Title: Federal vs. State Law
Visionaries: In the interest of strengthening our own state statutory provisions for exercising the citizen ballot and for preserving due process in disputes as to valid casting and canvassing of votes, I submit the US Supreme Court's minority opinion (written by Assoc. Justive Stevens) bearing on these vital relationships. His documentation (not repeated here) shows that the "federal" question of meeting federally established dates for certifying electors to the College of Electors in Washington, DC, have in the past been set aside in the interest of ensuring the "one man, one vote" principle guaranteed by the US Constitution, as amended, and by most state constitutions.While this post is a little long, you have a long holiday weekend to wade through it! Hope this bears some interest to those who cherish the value of each citizen's vote. If Justice Stevens' points are even halfway correct, it is clear that the US SC bent over backwards to accommodate "Dubbya's" insistence that he be crowned king not through the ballot box but by judicial decision. A NYTimes article (Dec. 21?) documents how Gov. Jeb Bush steered his governmental machinery so as to control every possible aspect of the electoral process after Nov. 7. It's time that citizens begin to take our democratic rights more seriously. WKM

                                            Stevens, J., dissenting

                       SUPREME COURT OF THE UNITED STATES
                                                No. 00-949
                           GEORGE W. BUSH, et al., PETITIONERS v.
                                      ALBERT GORE, Jr., et al.

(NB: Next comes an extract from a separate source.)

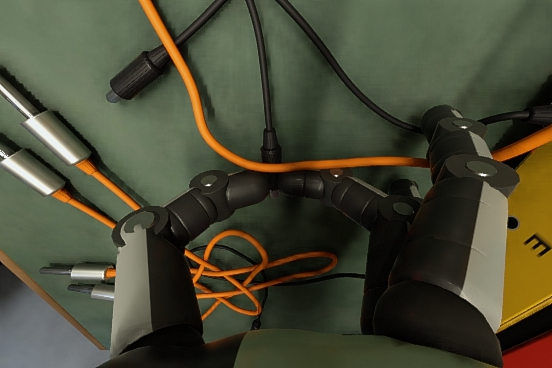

                     ON WRIT OF CERTIORARI TO THE FLORIDA SUPREME COURT

                                             [December 12, 2000]      [Note: Justice Souter wrote a separate dissent.]

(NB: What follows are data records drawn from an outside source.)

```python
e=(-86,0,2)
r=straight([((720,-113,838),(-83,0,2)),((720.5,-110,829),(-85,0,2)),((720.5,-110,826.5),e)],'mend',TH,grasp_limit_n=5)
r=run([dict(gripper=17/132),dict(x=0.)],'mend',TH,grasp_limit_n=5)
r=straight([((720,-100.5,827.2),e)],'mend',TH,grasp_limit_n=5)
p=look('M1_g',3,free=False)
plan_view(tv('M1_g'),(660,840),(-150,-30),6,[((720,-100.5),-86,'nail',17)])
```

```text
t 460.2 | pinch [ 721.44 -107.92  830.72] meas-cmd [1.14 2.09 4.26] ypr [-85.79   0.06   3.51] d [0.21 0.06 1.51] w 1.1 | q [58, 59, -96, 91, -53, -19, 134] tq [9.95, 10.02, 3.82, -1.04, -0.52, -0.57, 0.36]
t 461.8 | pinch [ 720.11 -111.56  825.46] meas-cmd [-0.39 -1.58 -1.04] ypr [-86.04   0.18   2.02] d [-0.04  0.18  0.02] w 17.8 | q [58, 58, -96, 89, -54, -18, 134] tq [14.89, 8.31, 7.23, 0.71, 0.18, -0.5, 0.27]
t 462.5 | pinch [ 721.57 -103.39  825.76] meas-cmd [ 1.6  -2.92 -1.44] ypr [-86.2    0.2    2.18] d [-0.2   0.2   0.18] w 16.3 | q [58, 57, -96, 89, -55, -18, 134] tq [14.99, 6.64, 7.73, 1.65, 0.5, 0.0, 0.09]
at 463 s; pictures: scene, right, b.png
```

    Justice Stevens, with whom Justice Ginsburg and Justice Breyer join, dissenting.
    The Constitution assigns to the States the primary responsibility for determining the manner of selecting the Presidential electors.
See Art. II, §1, cl. 2. When questions arise about the meaning of state laws, including election laws, it is our settled practice to accept
the opinions of the highest courts of the States as providing the final answers. On rare occasions, however, either federal statutes or
the Federal Constitution may require federal judicial intervention in state elections. This is not such an occasion.
    The federal questions that ultimately emerged in this case are not substantial. Article II provides that "[e]ach State shall appoint, in
such Manner as the Legislature thereof may direct, a Number of Electors." Ibid. (emphasis added). It does not create state
legislatures out of whole cloth, but rather takes them as they come-as creatures born of, and constrained by, their state constitutions.
Lest there be any doubt, we stated over 100 years ago in McPherson v. Blacker, 146 U.S. 1, 25 (1892), that "[w]hat is forbidden
or required to be done by a State" in the Article II context "is forbidden or required of the legislative power under state constitutions as
they exist." In the same vein, we also observed that "[t]he [State's] legislative power is the supreme authority except as limited by the
constitution of the State." Ibid.; cf. Smiley v. Holm, 285 U.S. 355, 367 (1932).1 The legislative power in Florida is subject to
judicial review pursuant to Article V of the Florida Constitution, and nothing in Article II of the Federal Constitution frees the state
legislature from the constraints in the state constitution that created it. Moreover, the Florida Legislature's own decision to employ a
unitary code for all elections indicates that it intended the Florida Supreme Court to play the same role in Presidential elections that it
has historically played in resolving electoral disputes. The Florida Supreme Court's exercise of appellate jurisdiction therefore was
wholly consistent with, and indeed contemplated by, the grant of authority in Article II.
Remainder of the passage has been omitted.